Les batteries sodium-soufre, température ambiante, ont longtemps affiché un fort potentiel pour le stockage stationnaire de l’électricité à l’échelle du réseau, grâce à leur faible coût et à la densité énergétique théorique élevée du sodium et du soufre. Toutefois, elles étaient aussi considérées comme une alternative de second rang et la généralisation de leur usage a été limitée par leur capacité énergétique basse et leurs cycles de vie réduits.

Pour surmonter ces points faibles, l’équipe de recherche a mis en place un processus de pyrolyse simple ainsi que des électrodes à base de carbone pour améliorer la réactivité du soufre et la réversibilité des réactions entre le soufre et le sodium.

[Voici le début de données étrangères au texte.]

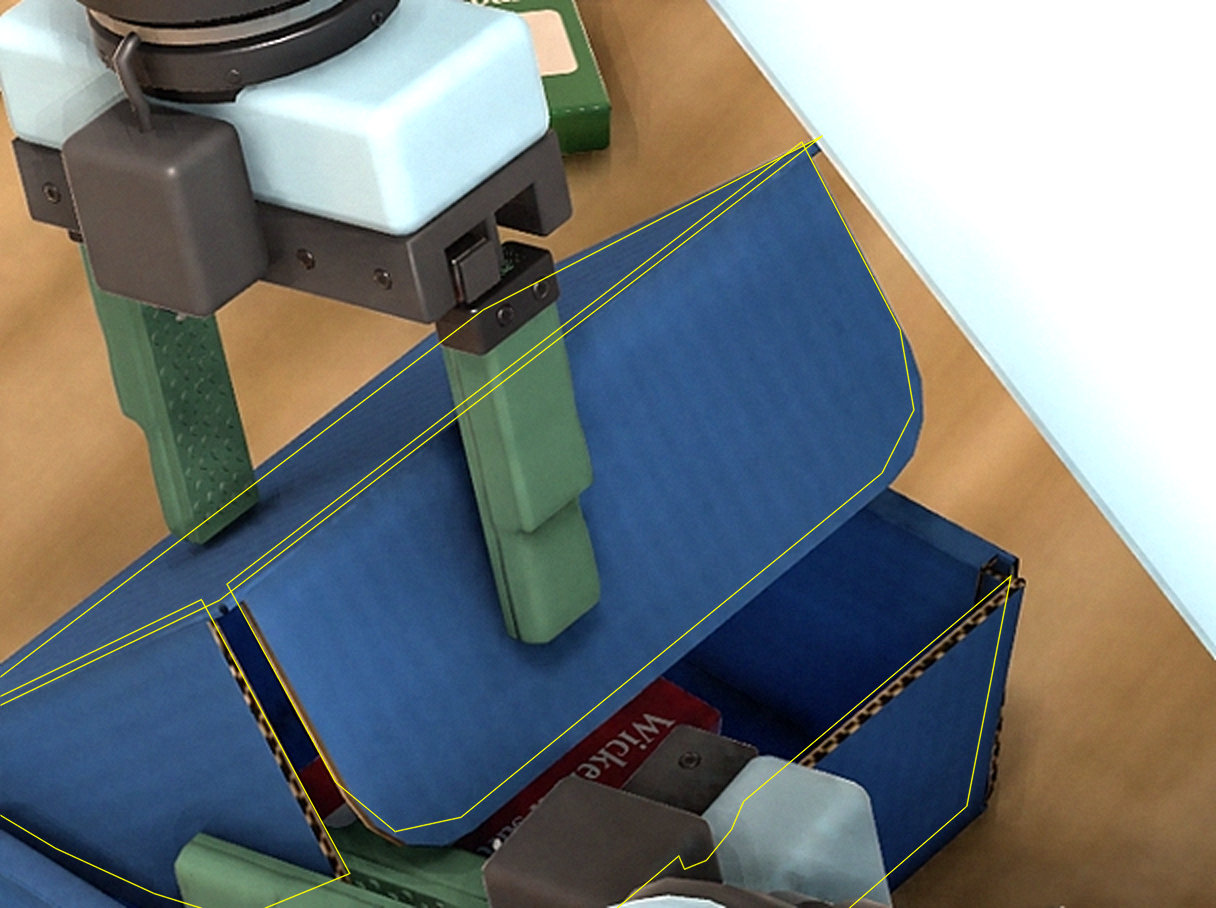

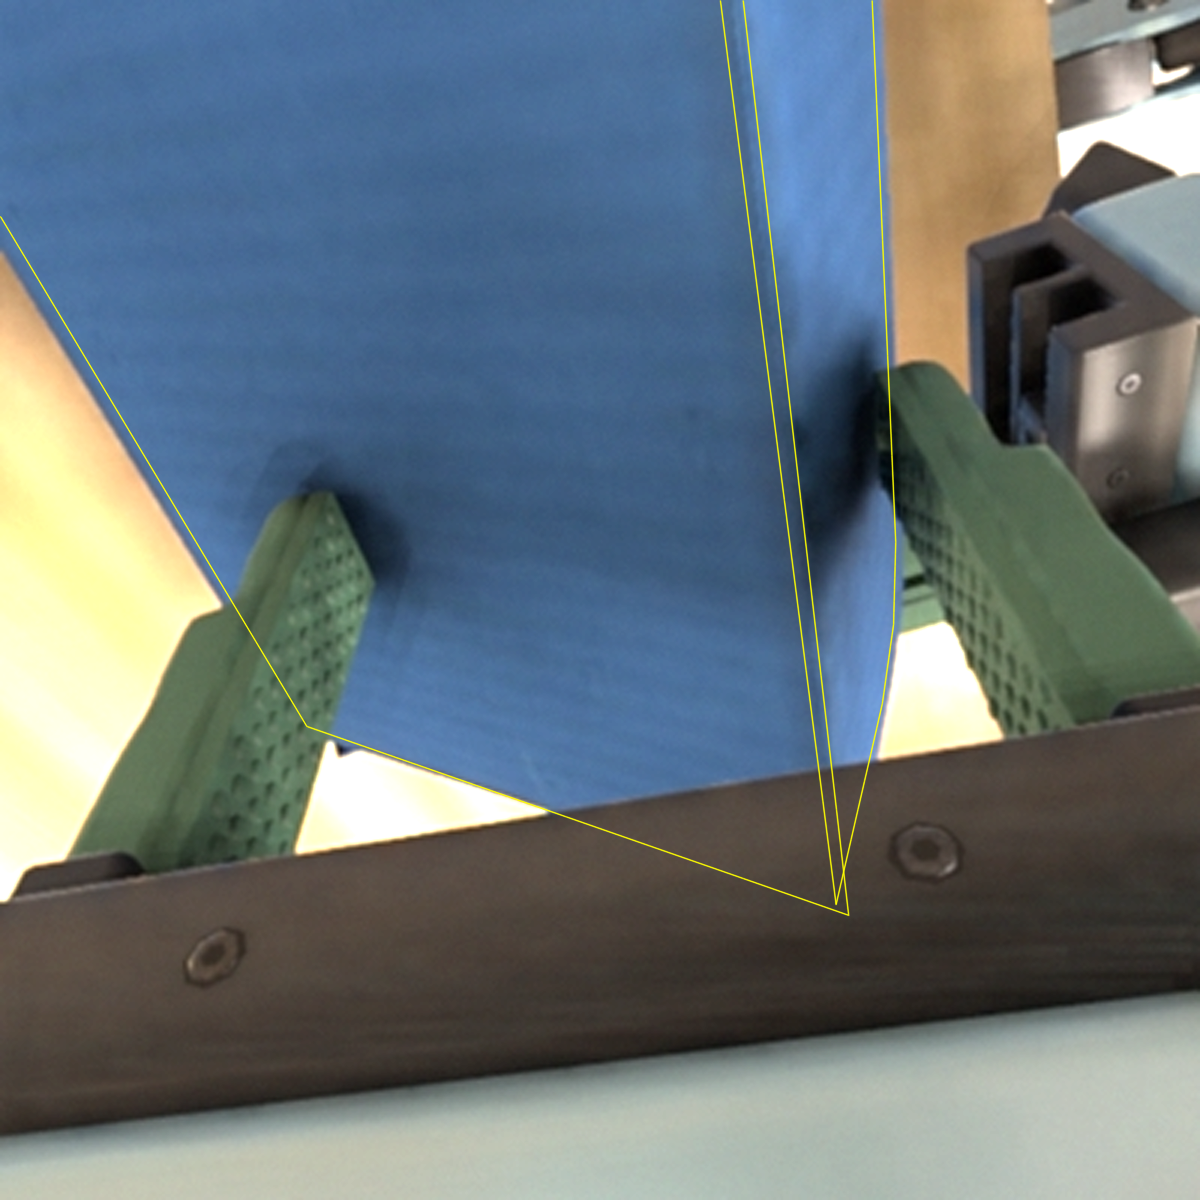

“Notre batterie au sodium est susceptible de réduire les coûts de manière drastique tout en fournissant une capacité de stockage quatre fois supérieure”, a indiqué le chercheur Shenlong Zhao en référence à la compétitivité du dispositif par rapport aux batteries lithium-ion. “Des solutions de stockage fabriquées avec des ressources abondantes comme le sodium (lequel peut être obtenu à partir de l’eau de mer) disposent aussi du potentiel pour garantir une meilleure sécurité énergétique à plus grande échelle et permettre à davantage de pays d’amorcer le virage vers la décarbonation”, a-t-il poursuivi.

Les scientifiques ont fabriqué la batterie avec une cathode intégrée comportant deux sites actifs, réalisée avec des cadres en graphène dopé au soufre soutenant du disulfure de molybdène (2H-MoS2) et du molybdène (Mo1) dispersés atomiquement. Selon eux, la batterie affiche une stabilité cyclique ainsi qu’une performance « sans précédent », avec une capacité initiale élevée et un taux de détérioration de seulement 0,05 % par cycle sur 1 000 cycles à température ambiante. Elle présente une capacité initiale de 1,017 mAh g−1 et conserve une capacité élevée de 505 mAh g−1 au bout de 1 000 cycles avec 0,1 A g−1.
Les universitaires ont indiqué avoir fabriqué et testé avec succès les batteries en laboratoire dans les locaux du génie chimique de l’Université de Sydney, et prévoient d’améliorer leurs cellules pour les commercialiser.

Ce groupe de chercheurs comprend des scientifiques travaillant à l’Université de Chongqing, l’Académie chinoise des sciences et l’Université des sciences et technologies en Chine ainsi qu’à l’Université d’Adélaïde, l’Université de Wollongong et l’Université de Sydney en Australie.